Honda は、取水地域のコミュニティとその下流域の水資源に影響を及ぼす可能性を認識し、水資源の保全に取り組んでいます。
周囲の水資源と調和の図れる地域を選定し、各国の環境アセスメント法規に則って企業活動を行っています。
また、2050年工業用取水ゼロをめざし、取水量の最小化に向けて、各事業所でリサイクル水の活用や節水など、地域事情を踏まえた取り組みを推進しています。
また、事業に影響を及ぼす供給リスクや地域社会に影響を及ぼす枯渇リスクを視野に入れ、すべての企業活動における取水総量の削減をめざしていきます。
2050年を見据えた新目標値の設定
より本質的な課題解決に向けて、2050年のありたき姿と連動した中間目標として、2031年3月期までに工業用取水量を12%削減する新たな KGI と目標値を設定しました。
工業用取水量:企業活動において、製品の開発や製造に伴い直接使用される水の年間取水量。
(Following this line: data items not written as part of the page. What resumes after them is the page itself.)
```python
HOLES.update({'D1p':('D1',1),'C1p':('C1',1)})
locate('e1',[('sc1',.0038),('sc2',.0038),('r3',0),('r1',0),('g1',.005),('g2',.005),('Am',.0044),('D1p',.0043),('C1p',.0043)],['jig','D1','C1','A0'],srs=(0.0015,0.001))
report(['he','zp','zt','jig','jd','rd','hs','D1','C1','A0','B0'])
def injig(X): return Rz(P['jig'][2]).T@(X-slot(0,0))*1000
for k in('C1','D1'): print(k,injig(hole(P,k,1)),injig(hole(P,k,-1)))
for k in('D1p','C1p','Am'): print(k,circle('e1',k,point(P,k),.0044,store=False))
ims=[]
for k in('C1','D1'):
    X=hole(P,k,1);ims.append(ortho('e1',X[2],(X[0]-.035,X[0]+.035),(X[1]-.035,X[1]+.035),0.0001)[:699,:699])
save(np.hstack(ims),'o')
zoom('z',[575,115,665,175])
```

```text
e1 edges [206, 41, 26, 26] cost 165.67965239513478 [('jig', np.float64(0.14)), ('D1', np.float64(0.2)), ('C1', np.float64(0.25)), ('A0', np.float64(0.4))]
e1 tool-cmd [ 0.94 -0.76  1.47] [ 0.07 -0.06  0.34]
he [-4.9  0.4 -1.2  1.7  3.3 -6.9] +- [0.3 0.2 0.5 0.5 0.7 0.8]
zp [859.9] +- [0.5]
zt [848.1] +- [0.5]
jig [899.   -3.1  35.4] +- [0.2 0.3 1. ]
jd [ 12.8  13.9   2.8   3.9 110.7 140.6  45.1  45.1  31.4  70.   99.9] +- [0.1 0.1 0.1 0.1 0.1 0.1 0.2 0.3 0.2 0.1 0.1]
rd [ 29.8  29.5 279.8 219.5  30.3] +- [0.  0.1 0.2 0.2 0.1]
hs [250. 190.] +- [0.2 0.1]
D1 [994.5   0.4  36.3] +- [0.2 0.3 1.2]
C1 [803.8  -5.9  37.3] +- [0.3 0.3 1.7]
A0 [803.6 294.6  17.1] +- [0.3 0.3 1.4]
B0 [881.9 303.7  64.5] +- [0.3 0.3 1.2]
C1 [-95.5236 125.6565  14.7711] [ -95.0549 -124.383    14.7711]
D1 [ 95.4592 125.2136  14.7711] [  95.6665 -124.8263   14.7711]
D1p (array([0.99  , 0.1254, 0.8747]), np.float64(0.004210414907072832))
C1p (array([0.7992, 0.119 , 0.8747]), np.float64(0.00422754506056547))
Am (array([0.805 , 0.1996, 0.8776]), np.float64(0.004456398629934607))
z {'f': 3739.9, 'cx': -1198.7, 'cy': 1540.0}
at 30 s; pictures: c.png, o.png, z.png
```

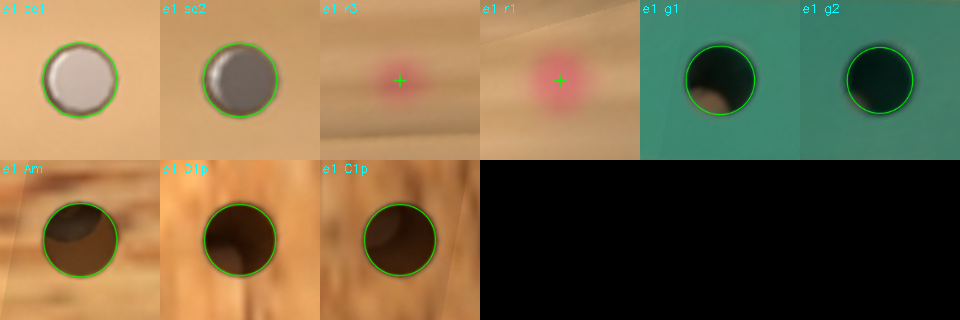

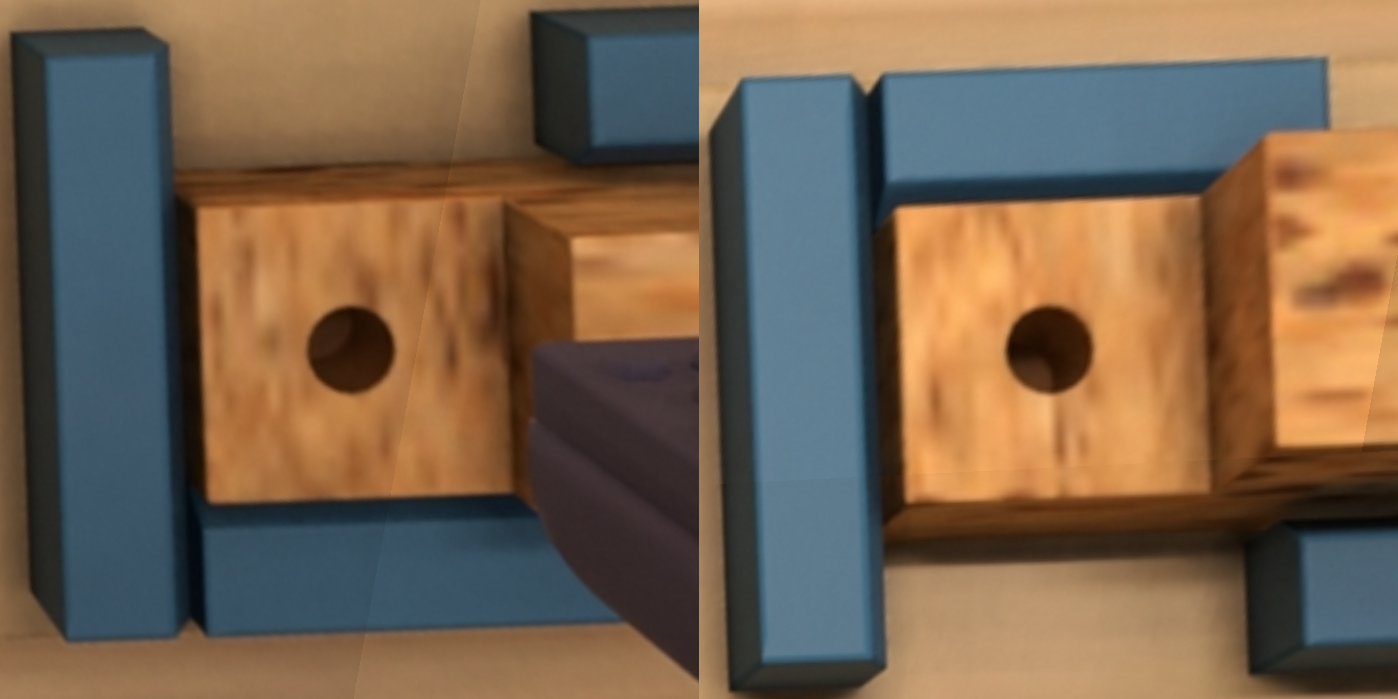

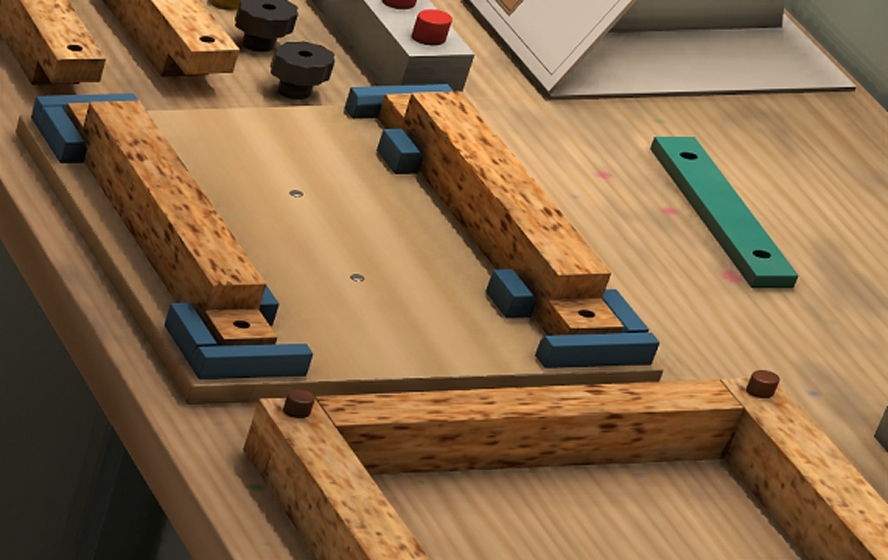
なお、従業員の飲用や手洗い場などで使用される生活用水については、AWS(Alliance for Water Stewardship)規格の「WASH」の提供のため、本指標の対象外としています。WASH = Water, Sanitation and Hygiene(安全な水、衛生設備、衛生習慣)の略称で、衛生的な水/施設の提供を規定
水は、地域や季節などによって偏在する資源であり、水の使用量の多い製造拠点においては、「AQUEDUCT」や「Water Risk Filter」などの評価指標を用いて拠点地域における「水資源」「地下水」「渇水」「水質」「規制/風評」などのリスクの検証・特定を行っており、リスクに応じた取り組みを推進しています。
水リスクの高い地域に所在するホンダ・デ・メキシコ・エス・エー・デ・シー・ブイ セラヤ工場(メキシコ)、ホンダカーズインディア・リミテッド タプカラ工場(インド)、広汽本田汽車有限公司第2工場(中国)などでは、重点的に水のリサイクルシステムの導入に取り組んでいます。
■リサイクル水 使用量(グローバル製造拠点)
3,160千m3/年間(全使用量の約14%)
排水についても、各国の法規に従った排水処理や処理水の放流を行っているため、排水によって影響を受ける水源はなく、排水量の管理を行っています。
これからもHondaは、地域ごとの水資源の特性や課題を踏まえ、各製造拠点で水リスク評価を実施するとともに、生物多様性への配慮を重視し、拠点の上下流域における水環境や地域コミュニティの保全 にも貢献していきます。